About the product

George Medal King’s Lynn Air Raid 1942

George Medal, GVI, WW2 Service Medals, General Service Medal, bar Palestine 1945-48, 3443379 Sergeant Francis Faulkner Royal Artillery

Out of stock

Origin: United Kingdom
Good Very Fine

Description

George Medal, GVI, WW2 Service Medals, General Service Medal, bar Palestine 1945-48, 3443379 Sergeant Francis “Frank” Faulkner Royal Artillery.

 

A rare army issued George Medal to a long serving soldier assisting in the aftermath of an Air Raid on King’s Lynn, Norfolk. A single German Dornier 217 Bomber was responsible for a night of carnage in King’s Lynn when it unleashed a stick of four 1/2 ton bombs on the town centre on Friday, 12th June 1942 shortly before 10pm.

One bomb hit the Eagle Hotel, which was packed with customers was hit hard, and turned a night of celebration of a colleague’s 21st birthday into a scene of death and debris. Sgt Faulkner along with the nearby Soldiers, Police, Home Guard and Civil Defence teams would spent many hours working around the clock to recover the dead and injured.

It led to 42 casualties, 26 were civilians, with 14 RAF fatalities, 5 sergeants killed at the Eagle hotel were buried in a mass grave at Gayton Road Cemetery, with 2 Army Servicemen also killed.

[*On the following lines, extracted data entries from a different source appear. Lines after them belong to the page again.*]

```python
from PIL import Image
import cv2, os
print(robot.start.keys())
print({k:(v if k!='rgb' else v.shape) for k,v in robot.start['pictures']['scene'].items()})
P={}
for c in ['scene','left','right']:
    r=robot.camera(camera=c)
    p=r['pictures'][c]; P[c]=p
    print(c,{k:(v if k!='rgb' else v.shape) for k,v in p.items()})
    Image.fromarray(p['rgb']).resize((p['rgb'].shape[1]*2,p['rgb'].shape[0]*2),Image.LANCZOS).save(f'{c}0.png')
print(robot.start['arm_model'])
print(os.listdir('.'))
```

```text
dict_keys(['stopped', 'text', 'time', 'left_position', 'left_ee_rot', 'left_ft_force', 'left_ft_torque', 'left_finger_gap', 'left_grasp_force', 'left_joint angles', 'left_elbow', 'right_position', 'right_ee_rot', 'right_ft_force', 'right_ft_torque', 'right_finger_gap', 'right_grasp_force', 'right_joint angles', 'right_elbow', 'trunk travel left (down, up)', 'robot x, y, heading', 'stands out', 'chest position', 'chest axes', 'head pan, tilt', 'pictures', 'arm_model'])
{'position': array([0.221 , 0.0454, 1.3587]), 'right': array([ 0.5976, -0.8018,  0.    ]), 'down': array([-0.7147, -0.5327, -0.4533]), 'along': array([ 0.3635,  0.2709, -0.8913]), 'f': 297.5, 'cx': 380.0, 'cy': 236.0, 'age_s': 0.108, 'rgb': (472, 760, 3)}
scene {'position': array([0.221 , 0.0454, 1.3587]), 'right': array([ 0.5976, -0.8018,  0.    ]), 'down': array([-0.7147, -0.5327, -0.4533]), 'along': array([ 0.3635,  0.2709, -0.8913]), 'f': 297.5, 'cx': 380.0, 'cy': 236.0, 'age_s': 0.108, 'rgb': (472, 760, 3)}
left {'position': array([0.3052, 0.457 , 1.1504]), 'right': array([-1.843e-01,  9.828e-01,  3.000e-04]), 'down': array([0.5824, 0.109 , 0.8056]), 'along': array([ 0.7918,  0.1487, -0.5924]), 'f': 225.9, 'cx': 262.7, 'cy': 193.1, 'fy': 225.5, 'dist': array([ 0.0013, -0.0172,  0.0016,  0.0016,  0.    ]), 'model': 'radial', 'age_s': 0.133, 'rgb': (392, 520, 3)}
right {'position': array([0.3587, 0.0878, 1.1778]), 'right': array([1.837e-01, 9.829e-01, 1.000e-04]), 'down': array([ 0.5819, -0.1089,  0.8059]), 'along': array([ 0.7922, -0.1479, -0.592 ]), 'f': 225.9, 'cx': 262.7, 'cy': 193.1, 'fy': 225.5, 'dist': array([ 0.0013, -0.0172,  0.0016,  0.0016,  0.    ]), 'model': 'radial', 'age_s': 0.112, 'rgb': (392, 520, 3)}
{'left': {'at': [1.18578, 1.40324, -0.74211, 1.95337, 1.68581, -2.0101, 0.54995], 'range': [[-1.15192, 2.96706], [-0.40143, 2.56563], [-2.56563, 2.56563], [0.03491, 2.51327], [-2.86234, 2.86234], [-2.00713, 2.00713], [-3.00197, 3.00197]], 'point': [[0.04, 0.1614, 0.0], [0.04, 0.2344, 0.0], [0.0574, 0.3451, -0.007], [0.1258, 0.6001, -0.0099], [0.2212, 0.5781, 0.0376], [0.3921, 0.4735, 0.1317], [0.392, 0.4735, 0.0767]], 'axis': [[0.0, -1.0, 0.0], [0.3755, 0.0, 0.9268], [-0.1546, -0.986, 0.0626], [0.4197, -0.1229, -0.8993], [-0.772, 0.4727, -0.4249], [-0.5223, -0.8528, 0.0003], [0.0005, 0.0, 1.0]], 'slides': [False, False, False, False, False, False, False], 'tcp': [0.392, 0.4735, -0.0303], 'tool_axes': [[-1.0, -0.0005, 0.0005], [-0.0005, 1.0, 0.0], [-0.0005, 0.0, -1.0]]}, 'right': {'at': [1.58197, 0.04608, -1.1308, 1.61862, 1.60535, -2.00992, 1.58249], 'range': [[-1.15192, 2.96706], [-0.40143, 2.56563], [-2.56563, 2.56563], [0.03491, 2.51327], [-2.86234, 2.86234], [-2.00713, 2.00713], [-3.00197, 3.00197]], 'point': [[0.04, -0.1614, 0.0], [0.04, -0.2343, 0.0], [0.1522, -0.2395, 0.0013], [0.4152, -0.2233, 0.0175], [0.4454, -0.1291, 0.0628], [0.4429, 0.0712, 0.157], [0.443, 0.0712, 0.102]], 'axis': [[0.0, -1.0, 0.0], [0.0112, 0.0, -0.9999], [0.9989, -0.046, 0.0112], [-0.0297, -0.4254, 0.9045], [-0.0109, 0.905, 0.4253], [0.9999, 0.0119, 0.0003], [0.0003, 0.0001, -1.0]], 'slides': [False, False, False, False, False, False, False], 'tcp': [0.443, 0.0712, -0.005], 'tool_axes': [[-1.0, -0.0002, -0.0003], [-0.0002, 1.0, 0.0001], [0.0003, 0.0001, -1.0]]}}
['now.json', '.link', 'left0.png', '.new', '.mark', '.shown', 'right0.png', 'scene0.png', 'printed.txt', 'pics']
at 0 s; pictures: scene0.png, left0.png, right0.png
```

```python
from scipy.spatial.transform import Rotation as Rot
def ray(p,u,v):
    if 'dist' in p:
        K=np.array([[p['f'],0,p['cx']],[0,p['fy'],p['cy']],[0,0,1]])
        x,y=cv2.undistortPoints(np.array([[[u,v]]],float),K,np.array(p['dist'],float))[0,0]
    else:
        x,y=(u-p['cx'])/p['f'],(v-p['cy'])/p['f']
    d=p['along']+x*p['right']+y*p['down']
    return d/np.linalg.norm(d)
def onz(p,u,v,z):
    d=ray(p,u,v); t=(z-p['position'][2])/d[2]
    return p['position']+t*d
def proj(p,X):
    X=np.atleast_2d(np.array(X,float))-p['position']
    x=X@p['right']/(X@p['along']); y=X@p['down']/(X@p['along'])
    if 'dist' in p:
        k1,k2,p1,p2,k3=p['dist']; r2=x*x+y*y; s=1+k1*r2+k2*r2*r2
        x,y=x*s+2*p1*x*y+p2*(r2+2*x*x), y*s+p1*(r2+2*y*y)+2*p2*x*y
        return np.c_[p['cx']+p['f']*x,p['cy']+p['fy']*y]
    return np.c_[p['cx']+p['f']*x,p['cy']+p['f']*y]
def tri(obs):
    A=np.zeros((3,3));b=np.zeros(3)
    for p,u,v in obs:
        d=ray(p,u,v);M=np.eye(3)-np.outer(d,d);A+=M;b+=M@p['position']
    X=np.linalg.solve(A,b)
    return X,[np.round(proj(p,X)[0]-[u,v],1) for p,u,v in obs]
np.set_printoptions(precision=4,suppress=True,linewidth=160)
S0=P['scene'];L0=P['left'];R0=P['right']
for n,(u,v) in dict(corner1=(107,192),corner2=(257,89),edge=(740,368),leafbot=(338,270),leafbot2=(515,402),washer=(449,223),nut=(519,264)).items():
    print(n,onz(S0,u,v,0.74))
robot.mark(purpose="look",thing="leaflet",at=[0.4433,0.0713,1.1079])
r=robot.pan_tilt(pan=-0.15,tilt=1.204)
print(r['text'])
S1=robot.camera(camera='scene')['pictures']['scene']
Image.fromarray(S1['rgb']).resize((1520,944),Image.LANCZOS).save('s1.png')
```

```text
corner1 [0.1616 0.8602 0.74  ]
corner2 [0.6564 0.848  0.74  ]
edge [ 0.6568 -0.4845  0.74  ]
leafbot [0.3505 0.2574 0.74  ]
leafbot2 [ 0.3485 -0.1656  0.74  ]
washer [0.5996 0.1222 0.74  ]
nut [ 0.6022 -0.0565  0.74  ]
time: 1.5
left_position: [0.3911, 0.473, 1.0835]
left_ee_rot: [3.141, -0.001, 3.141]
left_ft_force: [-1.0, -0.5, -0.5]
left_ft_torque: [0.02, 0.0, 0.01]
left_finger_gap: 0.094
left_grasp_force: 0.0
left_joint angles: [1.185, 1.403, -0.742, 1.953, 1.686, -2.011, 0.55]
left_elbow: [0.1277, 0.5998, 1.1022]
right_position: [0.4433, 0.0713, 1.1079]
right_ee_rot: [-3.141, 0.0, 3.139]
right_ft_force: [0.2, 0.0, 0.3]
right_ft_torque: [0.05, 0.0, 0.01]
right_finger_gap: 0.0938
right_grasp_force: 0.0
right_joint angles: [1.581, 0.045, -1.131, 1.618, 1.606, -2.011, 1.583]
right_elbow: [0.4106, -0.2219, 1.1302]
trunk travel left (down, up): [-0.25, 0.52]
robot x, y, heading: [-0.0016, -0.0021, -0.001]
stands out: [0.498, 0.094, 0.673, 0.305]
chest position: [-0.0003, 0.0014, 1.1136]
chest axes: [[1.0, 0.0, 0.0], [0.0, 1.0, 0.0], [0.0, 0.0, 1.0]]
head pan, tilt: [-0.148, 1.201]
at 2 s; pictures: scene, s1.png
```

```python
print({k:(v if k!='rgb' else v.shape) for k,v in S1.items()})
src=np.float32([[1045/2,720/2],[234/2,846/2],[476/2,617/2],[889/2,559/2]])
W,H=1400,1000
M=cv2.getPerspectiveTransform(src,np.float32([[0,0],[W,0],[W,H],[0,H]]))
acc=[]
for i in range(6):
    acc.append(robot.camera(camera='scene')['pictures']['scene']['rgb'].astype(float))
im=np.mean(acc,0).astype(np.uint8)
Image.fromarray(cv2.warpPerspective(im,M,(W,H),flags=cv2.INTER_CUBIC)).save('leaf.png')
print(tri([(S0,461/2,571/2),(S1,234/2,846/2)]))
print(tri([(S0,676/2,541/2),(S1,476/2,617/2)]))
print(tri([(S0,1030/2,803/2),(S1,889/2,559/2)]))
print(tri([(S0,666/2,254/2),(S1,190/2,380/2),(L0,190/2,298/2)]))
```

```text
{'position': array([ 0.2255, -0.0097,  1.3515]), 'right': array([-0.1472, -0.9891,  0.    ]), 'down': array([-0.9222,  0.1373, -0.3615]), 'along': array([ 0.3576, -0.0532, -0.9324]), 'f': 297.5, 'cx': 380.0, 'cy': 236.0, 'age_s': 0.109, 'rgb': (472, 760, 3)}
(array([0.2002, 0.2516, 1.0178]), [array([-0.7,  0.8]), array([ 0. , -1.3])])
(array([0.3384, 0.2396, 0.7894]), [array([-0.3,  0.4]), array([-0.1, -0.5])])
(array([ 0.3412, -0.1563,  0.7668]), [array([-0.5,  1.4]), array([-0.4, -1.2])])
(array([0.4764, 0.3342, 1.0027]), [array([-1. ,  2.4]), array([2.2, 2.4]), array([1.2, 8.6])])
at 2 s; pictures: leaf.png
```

Sgt Faulkner denied orders by the Police that the Hotel was unsafe and should not be entered, he bravely went in and rescued 7 people. He then returned an 8th time and found a woman who was pinned down by the legs by a heavy iron girder in the cellar. However whilst trying to free her. the building collapsed and he spent 7 hours trapped in there with the injured woman before a rescue party could reach him. During this period he kept his companion as cheery as possible, singing to her. Her legs were badly smashed by the girder, in order to free her he had amputate both her legs, but she lived and he had saved 8 lives that night.

 

Medals court mounted by Spink.

 

Award of the George Medal announced in the London Gazette 3rd December 1942.

 

Full Recommendation reads:

“Sergeant Faulkner displayed outstanding meritorious service and conspicuous devotion to duty during rescue work at King’s Lynn during and after an air raid in June 1942. He worked his way among dangerous debris and, through his initiative and disregard of personal safety, the people were rescued after one and a half hours. Subsequently, indifferent to the danger to which he exposed himself, and working in confined space in air heavily polluted by escaping gas, he displayed great courage and tenacity in his efforts to effect further rescues from a cellar.”

 

Announced in Liverpool Evening Express 1st March 1943, with photograph of him:

“AIR RAID HERO

Within three minutes of enemy bombs wrecking an East Anglian hotel, Sergeant Frank Faulker, R.A., of Peel House Lane, Widnes, defied police orders and crawled under tons of debris to rescue a trapped woman. He eased heavy girders for six hours and sang to keep up the woman’s spirits. Now he has been awarded the George Medal for his courage, endurance and conspicuous devotion to duty throughout the air raid.

Sergeant Faulkner has served in India, Egypt and Ceylon. He was in France with the B.E.F. and came back via Dunkirk. Before the war he worked at the Central Laboratory I.C.I., Widnes, and played rugger with the I.C.I. Recs.”